The Continental Army retrograde shielded by a summer storm


General Frost

Much more widely recalled are the cold campaigns:  Nathaniel Greene's men dragging desperately needed cannon through the snowy mountains of New England to help win the siege of Boston. The winter at Valley Forge is iconic. But Washington's Christmas crossing in the face of biting precipitation and gathering ice floes no less so. The weather prevented two of his divisions from crossing but his main column used it as cover to surprise the Hessian garrison at Trenton. And the cold winter weather sent the British into "winter quarters" earlier than the successes of the 1776 campaign and an imminent victory portended.


The weather helped with the element (sic) of surprise at Trenton




Less well known is the winter war waged in the Jerseys after Washington retreated to Morristown for his own winter quarters. Instead of a well deserved respite, it was the British who suffered privations as they struggled to forage for supplies.  The militias, and later the Continentals ambushed forage parties, attacked relief columns and bushwhacked couriers.The British commander Lord Howe took casualties he could not easily replace - and for no military advantage.
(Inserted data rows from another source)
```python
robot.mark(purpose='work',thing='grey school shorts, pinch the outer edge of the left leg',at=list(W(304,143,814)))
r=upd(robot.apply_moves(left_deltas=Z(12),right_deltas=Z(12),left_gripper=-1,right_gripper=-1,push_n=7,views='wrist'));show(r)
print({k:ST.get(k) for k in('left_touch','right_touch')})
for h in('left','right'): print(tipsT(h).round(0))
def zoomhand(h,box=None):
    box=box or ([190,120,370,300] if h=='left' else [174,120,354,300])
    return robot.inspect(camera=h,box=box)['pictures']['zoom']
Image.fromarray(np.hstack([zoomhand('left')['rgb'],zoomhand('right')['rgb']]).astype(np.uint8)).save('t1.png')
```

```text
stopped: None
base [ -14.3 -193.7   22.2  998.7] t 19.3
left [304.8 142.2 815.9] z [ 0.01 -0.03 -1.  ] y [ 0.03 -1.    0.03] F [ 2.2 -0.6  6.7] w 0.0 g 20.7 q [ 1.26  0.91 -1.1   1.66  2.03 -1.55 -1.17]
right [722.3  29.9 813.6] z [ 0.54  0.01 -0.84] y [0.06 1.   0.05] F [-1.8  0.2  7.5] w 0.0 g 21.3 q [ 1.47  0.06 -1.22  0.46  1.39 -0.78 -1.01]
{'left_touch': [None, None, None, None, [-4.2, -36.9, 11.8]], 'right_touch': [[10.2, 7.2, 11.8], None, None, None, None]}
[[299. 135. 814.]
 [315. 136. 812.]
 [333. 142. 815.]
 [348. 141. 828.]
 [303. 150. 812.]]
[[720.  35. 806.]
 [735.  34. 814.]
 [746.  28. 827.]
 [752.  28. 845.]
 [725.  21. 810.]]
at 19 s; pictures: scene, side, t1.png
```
General Frost affected more than Valley Forge


General Montgomery
Perhaps the campaign most affected by the cold is the least known:  The 1775 invasion (liberation?) of Canada in twin attacks across America's harsh and rugged north land. Colonel Benedict Arnold led several hundred men through the wilds of main while General Richard Montgomery led a column through upper NewYork towards Montreal. The weather turned cold earlier than normal that year. Launching a northward invasion in the fall left the Americans suffering through  rapidly cooling weather that plagued them all the way to Quebec. The weather dogged both expeditions as both columns struggled through a mixture of ice,snow, and rain.  Over six inches of snow deluged Arnold's column  in a single night in late October. The weather alone had seriously beaten down the invasion forces by the time they rendezvoused near Quebec in early December.With more frigid weather on the way, Montgomery decided to assault Quebec, rather than besiege the city. Hoping to take advantage of the weather,the Americans attacked under the cover of a severe snowstorm. But the blinding snow  caused confusion in the attack, which failed with the death of Montgomery and Arnold's wounding. Arguably two of America's best commanders lost to General Frost.